Christ it happened again. Another notch in my “girls that want to be my friend” belt. It made sense. We were perfect friends and she was real cute too. I kept thinking that I was ok with it. I’d be happy just being a friend again. I keep turning to God for strength to accept my fate as “Friend to all women” that I’m attracted to. My acceptance level seems to be ok. I go to my happy place. I go to my cave. I say the serenity prayer over and over I am sure that I will be ok with this. Yes I will. (no I won’t)

 

Cut to a scene from Fight Club

 

TYLER

Stop it! This is your pain — this is your burning hand. It’s right here! Look at it.

 

JACK

I’m going to my cave. I’m going to my cave to find my power animal!

 

TYLER

No, don’t deal with this the way those dead people do. Come on

!

JACK

I get the point, ok, please!

 

TYLER

No, what you’re feeling is premature enlightenment.

 

Ok. I get the idea. Feel the pain. Feel the hurt. Feel the rejection saturating my heart until I bleed more than just these words all over the place and finger my open sore of a brain as it wants to dwell on her over and over again.

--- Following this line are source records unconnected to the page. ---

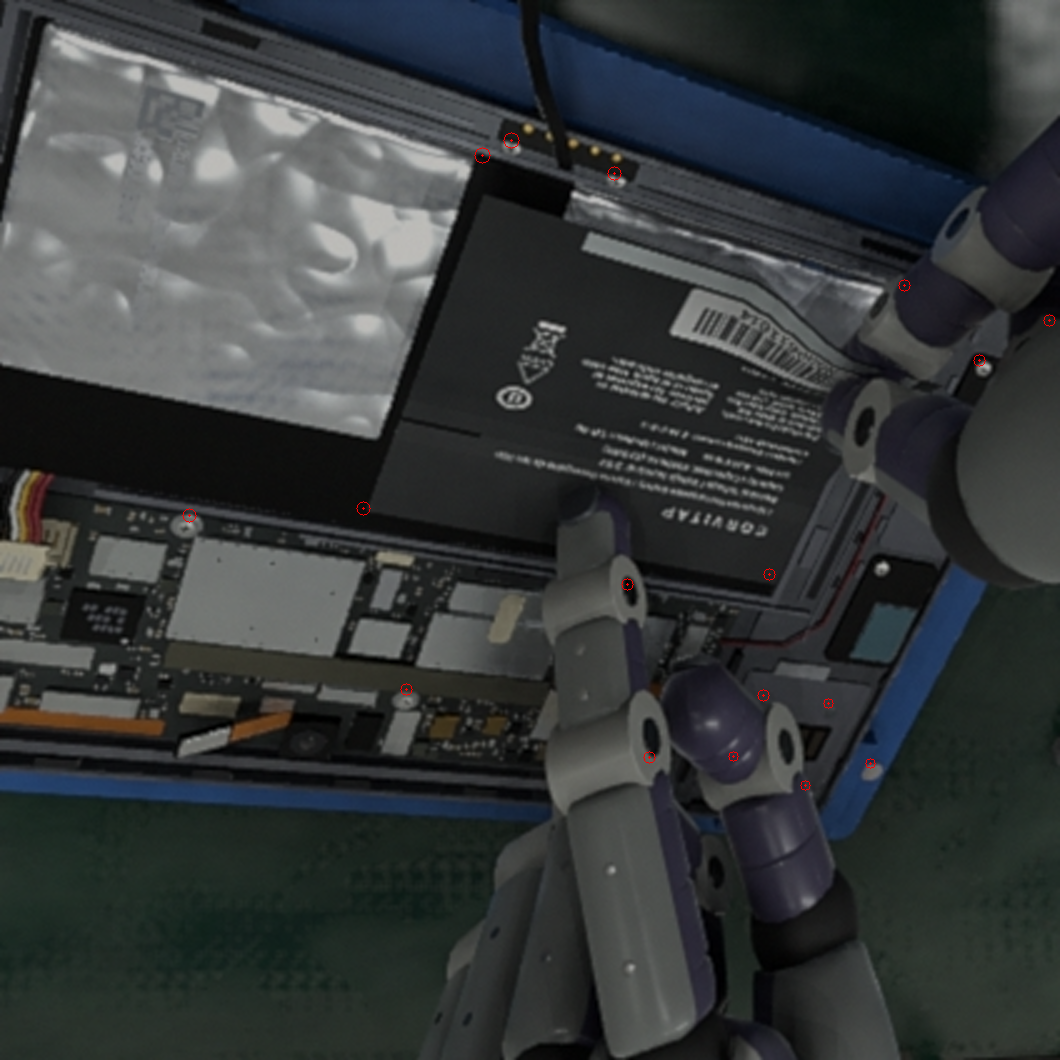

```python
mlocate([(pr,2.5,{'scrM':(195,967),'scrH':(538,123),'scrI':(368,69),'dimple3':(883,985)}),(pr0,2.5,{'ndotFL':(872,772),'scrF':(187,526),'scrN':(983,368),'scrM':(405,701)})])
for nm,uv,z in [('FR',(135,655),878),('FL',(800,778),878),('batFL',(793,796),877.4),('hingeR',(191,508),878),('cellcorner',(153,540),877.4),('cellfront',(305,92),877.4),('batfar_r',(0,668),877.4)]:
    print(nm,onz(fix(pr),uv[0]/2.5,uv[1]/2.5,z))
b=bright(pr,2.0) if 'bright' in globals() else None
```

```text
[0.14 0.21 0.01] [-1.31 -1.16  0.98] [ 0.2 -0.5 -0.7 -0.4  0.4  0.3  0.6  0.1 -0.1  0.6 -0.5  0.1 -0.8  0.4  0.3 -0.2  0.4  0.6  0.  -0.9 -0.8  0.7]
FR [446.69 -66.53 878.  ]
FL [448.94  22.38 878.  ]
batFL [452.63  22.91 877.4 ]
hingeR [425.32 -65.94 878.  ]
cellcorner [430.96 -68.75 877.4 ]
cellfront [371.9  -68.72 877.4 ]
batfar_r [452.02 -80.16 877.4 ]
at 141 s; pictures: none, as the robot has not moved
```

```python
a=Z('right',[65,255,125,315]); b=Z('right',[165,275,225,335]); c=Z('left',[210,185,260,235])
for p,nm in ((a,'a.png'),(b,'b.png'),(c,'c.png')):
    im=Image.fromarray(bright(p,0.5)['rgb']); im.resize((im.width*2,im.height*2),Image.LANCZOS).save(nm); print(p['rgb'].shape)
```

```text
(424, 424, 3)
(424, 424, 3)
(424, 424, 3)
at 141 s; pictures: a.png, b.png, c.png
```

Screaming and roaring her name with anger and grief and sometimes a slight relief that it’s done and I know that she will not reject me again unless I go back for more and more or less or a little bite of her cheeseburger and a sip of her Pepsi to tide me over until the next one comes along with better food and spirits for my, for me for. Four scores of seven years itch as I scratch the weathered tired out mongrel of an ego that was left stray years ago in a pound for wayward hearts and letches that can only love and never be loved.

 

The pain of being a friend. A friend. I’ve heard that “Let’s just be friends” millions of times in my life as I gargle a new mouthwash and toothpaste hoping my breath will be the answer to my problem. My problem is as follows: me, myself and I. We altogether are the problem. We want to be loved so bad that we give off the vibe that scares the shit out of women so they just want to be friends. Friends. Friends. I think to myself that will be fine. Friends is ok. It’ll do. I can accept that. Bullshit! Feel the pain I tell myself. Embrace it. the pain is your friend. To hurt is to be alive. I’ve never been so alive. I’m alive. So alive.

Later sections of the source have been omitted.